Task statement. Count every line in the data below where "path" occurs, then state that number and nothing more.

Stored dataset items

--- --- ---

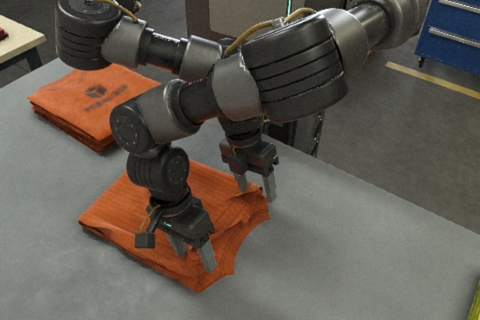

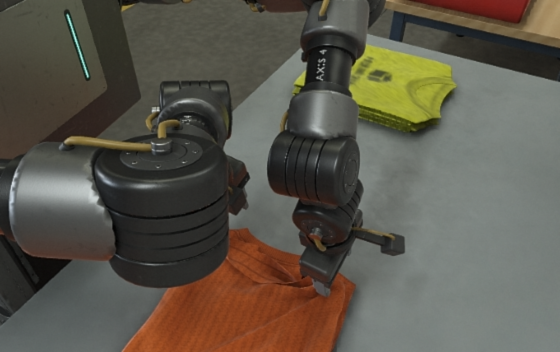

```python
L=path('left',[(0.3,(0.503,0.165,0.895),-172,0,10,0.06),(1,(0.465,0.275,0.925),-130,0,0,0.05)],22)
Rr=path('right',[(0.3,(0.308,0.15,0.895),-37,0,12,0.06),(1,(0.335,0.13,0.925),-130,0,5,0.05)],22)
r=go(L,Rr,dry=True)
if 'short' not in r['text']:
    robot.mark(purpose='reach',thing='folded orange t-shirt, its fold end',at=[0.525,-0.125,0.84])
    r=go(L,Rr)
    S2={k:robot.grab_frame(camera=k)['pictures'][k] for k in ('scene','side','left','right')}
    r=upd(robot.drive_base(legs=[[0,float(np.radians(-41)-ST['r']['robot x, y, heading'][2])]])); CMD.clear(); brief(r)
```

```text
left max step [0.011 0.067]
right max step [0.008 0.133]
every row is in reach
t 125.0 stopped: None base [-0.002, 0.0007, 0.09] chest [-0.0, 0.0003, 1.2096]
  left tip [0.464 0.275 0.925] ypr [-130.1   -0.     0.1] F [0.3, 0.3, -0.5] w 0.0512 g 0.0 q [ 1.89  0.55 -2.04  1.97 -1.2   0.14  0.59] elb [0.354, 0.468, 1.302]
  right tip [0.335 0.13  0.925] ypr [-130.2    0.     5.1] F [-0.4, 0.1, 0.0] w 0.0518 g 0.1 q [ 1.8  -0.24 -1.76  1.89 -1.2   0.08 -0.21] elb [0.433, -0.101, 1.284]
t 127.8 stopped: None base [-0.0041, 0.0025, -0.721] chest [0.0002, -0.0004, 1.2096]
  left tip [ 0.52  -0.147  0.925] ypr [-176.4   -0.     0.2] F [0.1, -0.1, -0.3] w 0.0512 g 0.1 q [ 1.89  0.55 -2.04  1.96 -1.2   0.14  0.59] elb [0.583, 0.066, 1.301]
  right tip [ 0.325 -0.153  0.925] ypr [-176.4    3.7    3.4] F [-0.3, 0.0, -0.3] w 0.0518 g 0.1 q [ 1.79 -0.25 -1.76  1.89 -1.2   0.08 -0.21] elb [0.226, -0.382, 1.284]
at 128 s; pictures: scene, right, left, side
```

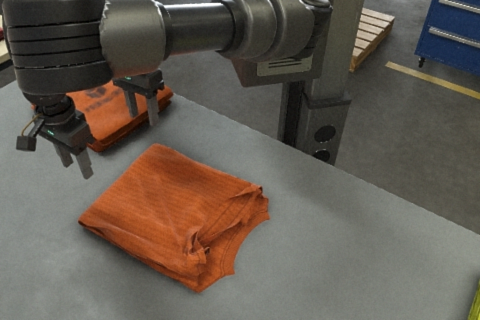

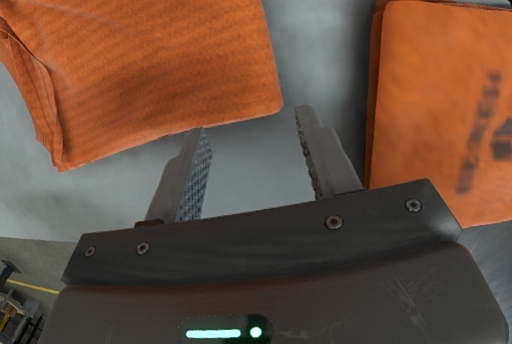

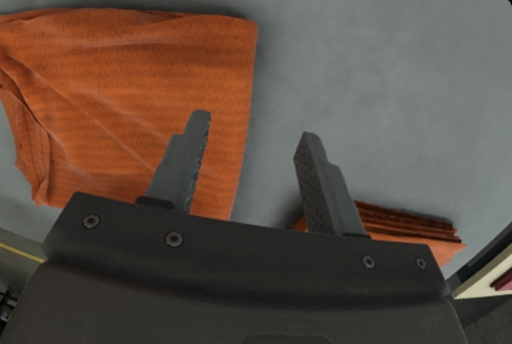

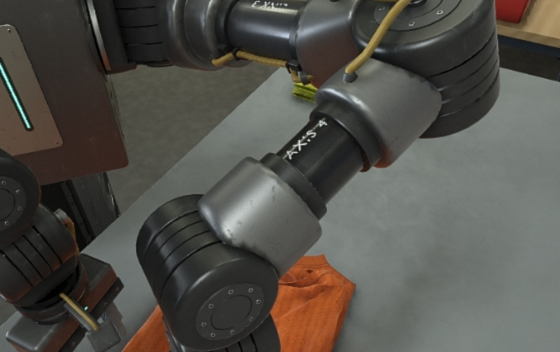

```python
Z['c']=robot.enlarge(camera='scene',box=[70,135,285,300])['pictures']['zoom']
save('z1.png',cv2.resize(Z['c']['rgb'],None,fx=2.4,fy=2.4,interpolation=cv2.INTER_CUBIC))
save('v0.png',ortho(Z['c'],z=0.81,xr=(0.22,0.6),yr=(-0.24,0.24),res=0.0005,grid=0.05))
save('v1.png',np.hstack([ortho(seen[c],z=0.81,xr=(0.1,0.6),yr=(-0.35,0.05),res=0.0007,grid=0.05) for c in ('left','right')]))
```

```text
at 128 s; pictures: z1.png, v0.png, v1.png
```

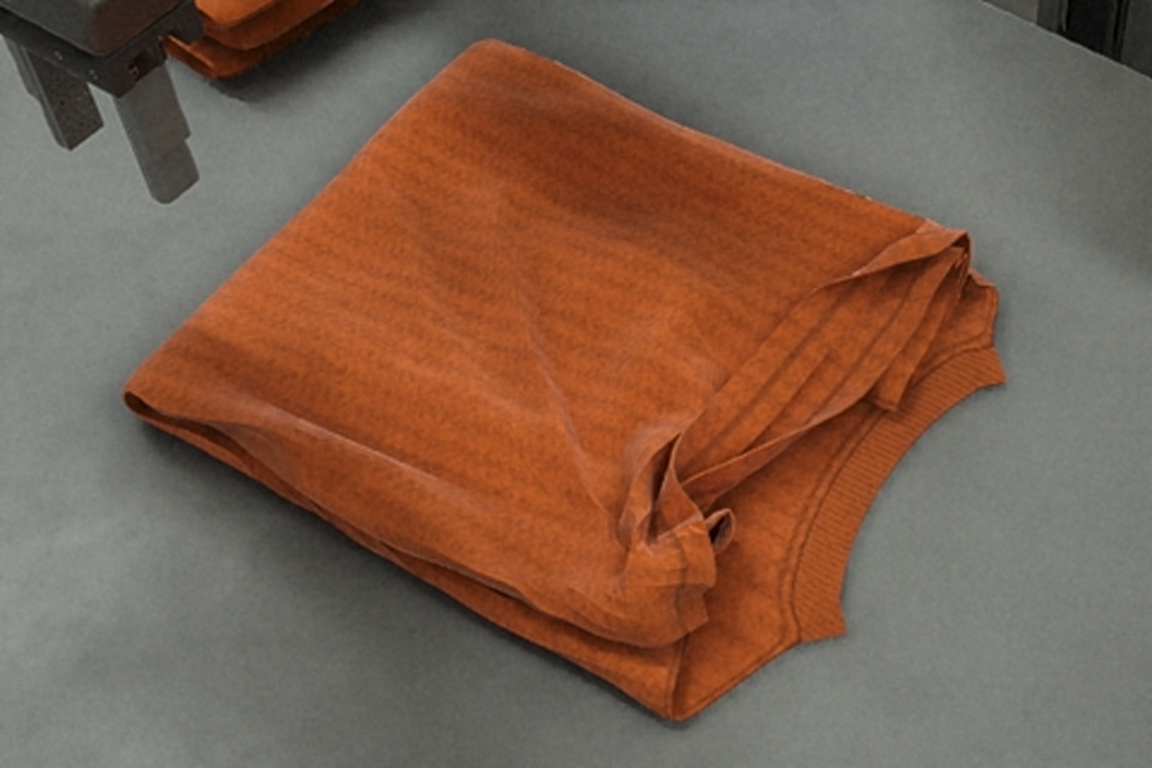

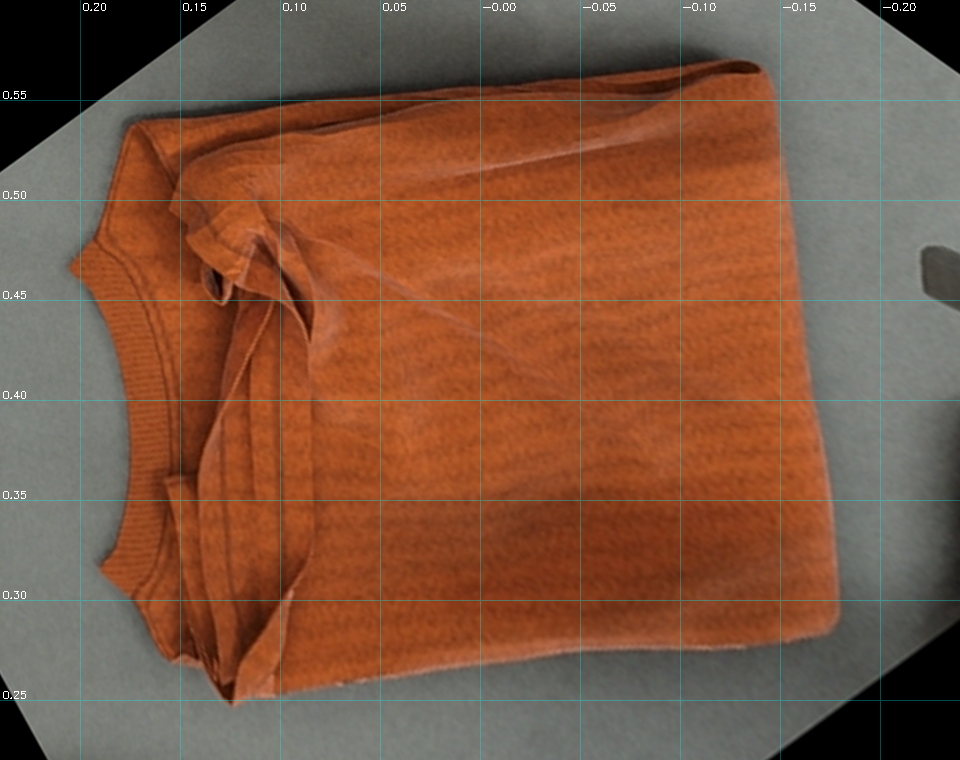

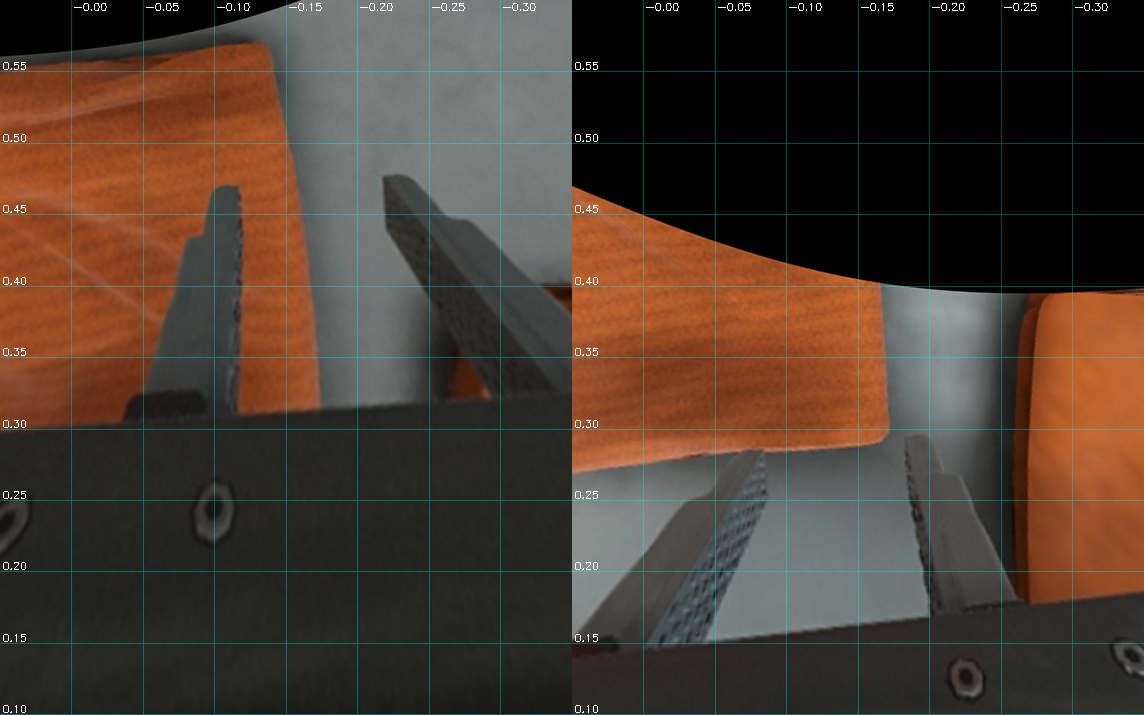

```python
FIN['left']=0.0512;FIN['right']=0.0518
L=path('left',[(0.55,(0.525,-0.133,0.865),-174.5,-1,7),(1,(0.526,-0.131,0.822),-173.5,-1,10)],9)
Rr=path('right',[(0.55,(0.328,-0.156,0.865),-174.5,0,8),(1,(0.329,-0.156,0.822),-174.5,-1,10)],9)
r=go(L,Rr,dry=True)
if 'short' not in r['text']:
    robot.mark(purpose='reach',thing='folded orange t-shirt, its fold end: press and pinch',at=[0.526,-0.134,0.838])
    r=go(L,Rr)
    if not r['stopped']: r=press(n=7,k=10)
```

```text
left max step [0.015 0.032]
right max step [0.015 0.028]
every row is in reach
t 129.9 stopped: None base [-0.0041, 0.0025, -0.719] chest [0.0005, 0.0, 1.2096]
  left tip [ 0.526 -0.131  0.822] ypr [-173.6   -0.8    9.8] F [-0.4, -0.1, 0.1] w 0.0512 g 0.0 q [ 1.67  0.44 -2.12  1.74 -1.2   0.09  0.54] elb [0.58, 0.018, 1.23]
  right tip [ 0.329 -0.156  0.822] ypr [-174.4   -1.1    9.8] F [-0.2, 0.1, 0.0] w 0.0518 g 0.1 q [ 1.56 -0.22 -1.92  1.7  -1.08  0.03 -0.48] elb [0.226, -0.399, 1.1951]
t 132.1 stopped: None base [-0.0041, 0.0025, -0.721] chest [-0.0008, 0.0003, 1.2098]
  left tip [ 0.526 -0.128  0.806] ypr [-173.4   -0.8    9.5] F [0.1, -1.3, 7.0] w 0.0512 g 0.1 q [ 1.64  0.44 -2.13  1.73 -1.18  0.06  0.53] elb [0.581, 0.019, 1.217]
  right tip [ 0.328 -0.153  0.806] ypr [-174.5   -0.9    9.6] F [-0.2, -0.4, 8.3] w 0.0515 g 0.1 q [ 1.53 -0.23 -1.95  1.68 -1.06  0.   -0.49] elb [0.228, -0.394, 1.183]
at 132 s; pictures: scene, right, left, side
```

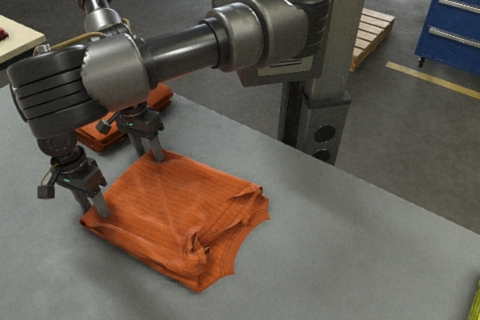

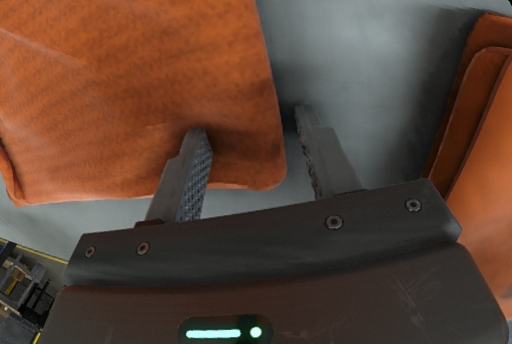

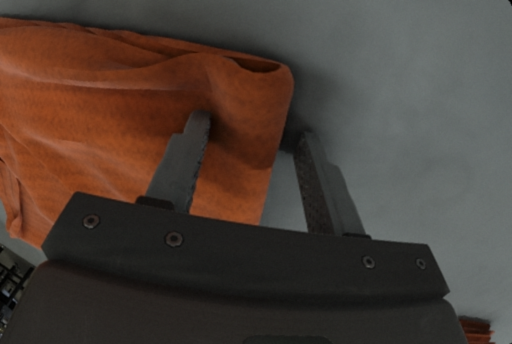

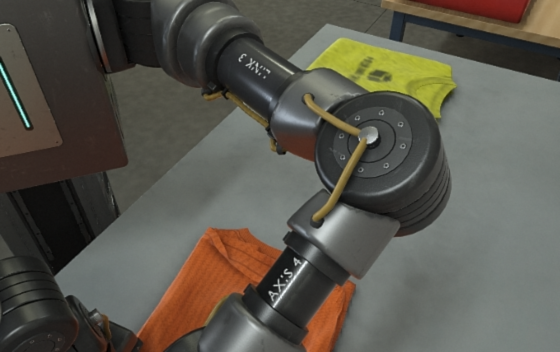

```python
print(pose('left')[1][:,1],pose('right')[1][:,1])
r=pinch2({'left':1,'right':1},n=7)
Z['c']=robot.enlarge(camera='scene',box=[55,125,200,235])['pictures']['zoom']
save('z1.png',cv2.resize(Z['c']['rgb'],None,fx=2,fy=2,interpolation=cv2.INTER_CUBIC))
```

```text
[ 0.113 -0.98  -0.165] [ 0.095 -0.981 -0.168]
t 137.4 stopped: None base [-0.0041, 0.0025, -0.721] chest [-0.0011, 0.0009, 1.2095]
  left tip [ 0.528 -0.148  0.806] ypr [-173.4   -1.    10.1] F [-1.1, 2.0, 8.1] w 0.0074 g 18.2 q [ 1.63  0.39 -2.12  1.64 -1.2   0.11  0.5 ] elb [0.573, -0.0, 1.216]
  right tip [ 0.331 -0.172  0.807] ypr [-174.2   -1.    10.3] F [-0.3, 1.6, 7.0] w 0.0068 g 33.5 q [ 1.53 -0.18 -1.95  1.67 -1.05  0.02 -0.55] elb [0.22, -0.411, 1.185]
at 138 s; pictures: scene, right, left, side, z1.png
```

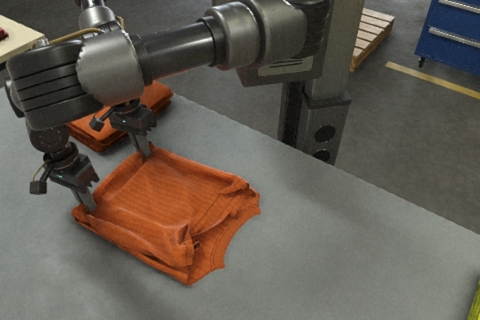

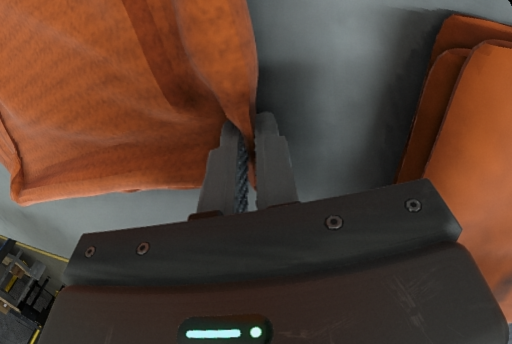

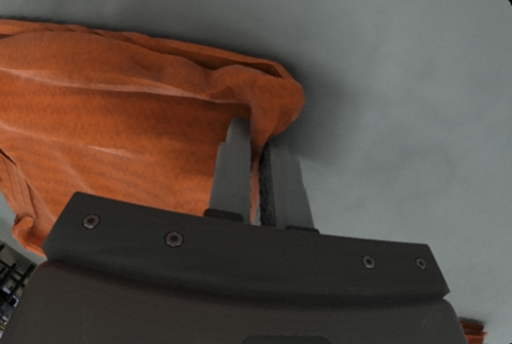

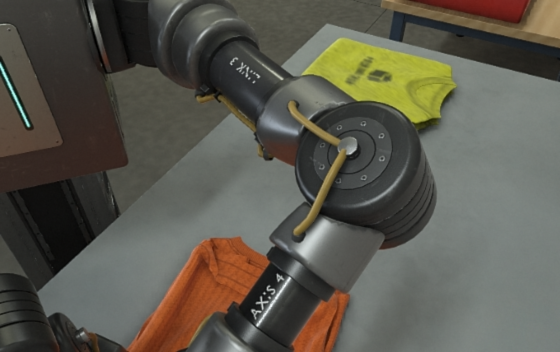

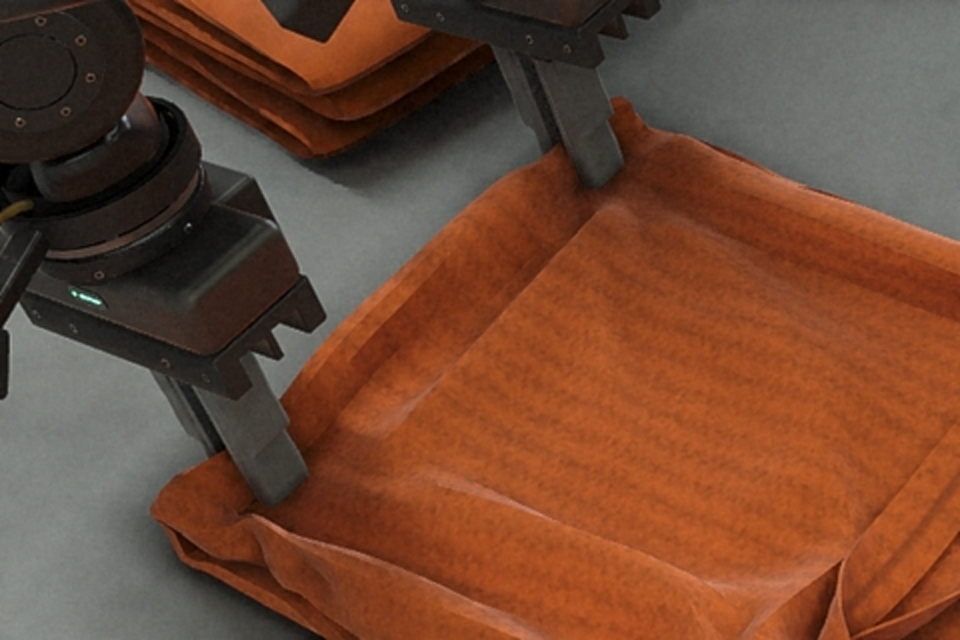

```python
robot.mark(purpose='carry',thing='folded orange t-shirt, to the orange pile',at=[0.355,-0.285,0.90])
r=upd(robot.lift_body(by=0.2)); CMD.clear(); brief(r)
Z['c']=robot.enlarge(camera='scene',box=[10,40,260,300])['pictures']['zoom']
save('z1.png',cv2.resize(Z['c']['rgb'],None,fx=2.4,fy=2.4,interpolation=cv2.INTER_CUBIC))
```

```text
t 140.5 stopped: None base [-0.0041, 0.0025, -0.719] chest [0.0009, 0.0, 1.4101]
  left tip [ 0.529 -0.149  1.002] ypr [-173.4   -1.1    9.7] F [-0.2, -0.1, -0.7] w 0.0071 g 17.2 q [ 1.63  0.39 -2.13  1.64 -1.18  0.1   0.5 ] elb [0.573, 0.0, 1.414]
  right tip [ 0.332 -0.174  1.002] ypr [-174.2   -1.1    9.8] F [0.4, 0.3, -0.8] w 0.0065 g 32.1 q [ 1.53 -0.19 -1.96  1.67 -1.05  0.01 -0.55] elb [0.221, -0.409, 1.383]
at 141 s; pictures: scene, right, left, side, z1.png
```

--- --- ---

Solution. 4